Pin is handy when you have shared something but you want to freeze it. Let's say that you've been happily benefiting from the excellent efforts of the red team and you're very happy with how turboLib is working out for your project. Every time they checkin a change to turboLib, it magically becomes part of your tree as well. Suddenly one Friday, the manager of the red team decides that the fridge in their building will from now on be stocked with free beer for all the programmers. Shortly thereafter, the quality of turboLib starts going down. You are no longer quite as happy with the Share you established.
So, you bring up the Show History window and Pin $/blue/red/shares/turboLib to the version which existed on that fateful Friday. The red team can continue their "work" in $/red/turboLib, but your side of the share link will no longer automatically get their changes. It has been frozen at a Friday in the past. If you later Unpin that folder, the Share will become alive again. As long as your folder is pinned, you can't make any changes in it.
This brings us to the topic of Branching. This is the most advanced of the features mentioned here. Suppose you have a folder in which development is going on, but you want to start a second development effort using that same folder. You want the two efforts to be separate, even if you eventually want them to be one again. What you want is a branch.

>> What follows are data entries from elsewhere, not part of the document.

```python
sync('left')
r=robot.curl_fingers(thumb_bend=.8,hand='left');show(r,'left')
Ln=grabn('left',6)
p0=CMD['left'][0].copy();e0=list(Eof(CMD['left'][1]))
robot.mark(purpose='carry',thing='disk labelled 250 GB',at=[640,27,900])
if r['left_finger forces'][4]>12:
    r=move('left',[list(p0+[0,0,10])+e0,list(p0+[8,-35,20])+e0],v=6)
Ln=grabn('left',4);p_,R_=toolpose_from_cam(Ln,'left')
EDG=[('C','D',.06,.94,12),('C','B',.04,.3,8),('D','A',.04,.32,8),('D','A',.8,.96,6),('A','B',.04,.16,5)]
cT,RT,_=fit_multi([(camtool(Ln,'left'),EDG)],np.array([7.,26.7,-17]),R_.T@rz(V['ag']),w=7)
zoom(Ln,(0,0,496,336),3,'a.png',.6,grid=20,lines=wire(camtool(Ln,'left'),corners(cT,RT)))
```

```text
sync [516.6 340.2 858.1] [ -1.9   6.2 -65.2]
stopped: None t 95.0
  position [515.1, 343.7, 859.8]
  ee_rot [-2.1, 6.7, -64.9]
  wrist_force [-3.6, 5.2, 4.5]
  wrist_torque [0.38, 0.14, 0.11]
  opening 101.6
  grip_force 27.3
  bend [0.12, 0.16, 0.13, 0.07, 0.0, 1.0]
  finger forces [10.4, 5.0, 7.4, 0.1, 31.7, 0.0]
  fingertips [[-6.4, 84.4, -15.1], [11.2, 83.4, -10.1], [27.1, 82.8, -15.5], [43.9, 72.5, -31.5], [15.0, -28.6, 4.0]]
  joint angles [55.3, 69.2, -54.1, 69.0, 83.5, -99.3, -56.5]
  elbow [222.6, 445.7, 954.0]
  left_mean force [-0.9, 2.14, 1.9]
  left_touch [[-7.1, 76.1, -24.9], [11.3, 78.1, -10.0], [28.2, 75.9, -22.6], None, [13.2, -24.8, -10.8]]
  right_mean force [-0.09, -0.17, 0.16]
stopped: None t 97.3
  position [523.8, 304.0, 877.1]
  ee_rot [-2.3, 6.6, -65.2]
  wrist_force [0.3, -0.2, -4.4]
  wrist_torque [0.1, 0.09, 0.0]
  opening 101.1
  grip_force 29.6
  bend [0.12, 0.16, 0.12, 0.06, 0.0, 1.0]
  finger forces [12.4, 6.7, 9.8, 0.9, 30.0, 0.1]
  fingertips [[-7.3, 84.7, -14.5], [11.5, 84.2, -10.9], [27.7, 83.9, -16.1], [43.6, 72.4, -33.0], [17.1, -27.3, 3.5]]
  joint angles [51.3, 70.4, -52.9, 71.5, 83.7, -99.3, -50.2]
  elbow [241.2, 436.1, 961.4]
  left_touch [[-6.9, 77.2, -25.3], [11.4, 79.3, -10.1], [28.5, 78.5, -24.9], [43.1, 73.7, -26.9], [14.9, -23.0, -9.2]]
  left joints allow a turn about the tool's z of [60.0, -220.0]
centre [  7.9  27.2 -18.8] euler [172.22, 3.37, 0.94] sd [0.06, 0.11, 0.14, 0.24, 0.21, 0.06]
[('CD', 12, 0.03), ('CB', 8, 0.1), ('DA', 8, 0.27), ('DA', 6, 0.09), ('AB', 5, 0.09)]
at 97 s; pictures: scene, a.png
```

Returning once again to my Share example, let's assume that after several weeks of the party life, the red team doesn't seem to be returning to normal. Pin has shielded you from their rather questionable checkins to turboLib, but now you need more. You need bugfixes in turboLib. It's time to take matters into your own hands and start maintaining your own version of turboLib. It's time to Branch.
You can branch at any version you like. In this case, you want to branch back on that freaky Friday when the red team began its decline. Those versions, the same ones you've held pinned for the last several weeks, will be the initial contents of your branch, which you create at $/blue/red/forks/turboLib.
There continues to be a relationship between $/blue/red/forks/turboLib and $/red/turboLib. They share all their history prior to that Friday. But after that Friday they diverge. Changes to one folder do not appear in the other.
Now let's say that the manager of the red team leaves and the new manager is horrified to find beer in the fridge. The beer is removed and the red team gradually regains its capacity for consecutive thought. Suddenly the red and blue versions of turboLib might seem a little too detached. The blue team has made changes which the newly coherent red team finds desirable. Similarly the red team is now beginning to improve turboLib again, leading the blue team to become interested in their new changes as well.
What these two teams need is the ability to migrate changes back and forth. This feature can go by different names. Vault and SourceSafe call it Merge Branches. The basic idea is that the user can review changes to either folder and choose to apply those changes to the other folder. The SCM tool tries to make this process as painless as possible.
Different SCM tools handle branch merging in different ways. Suffice it to say that the topic is extremely complex. A truly powerful implementation can require years of development.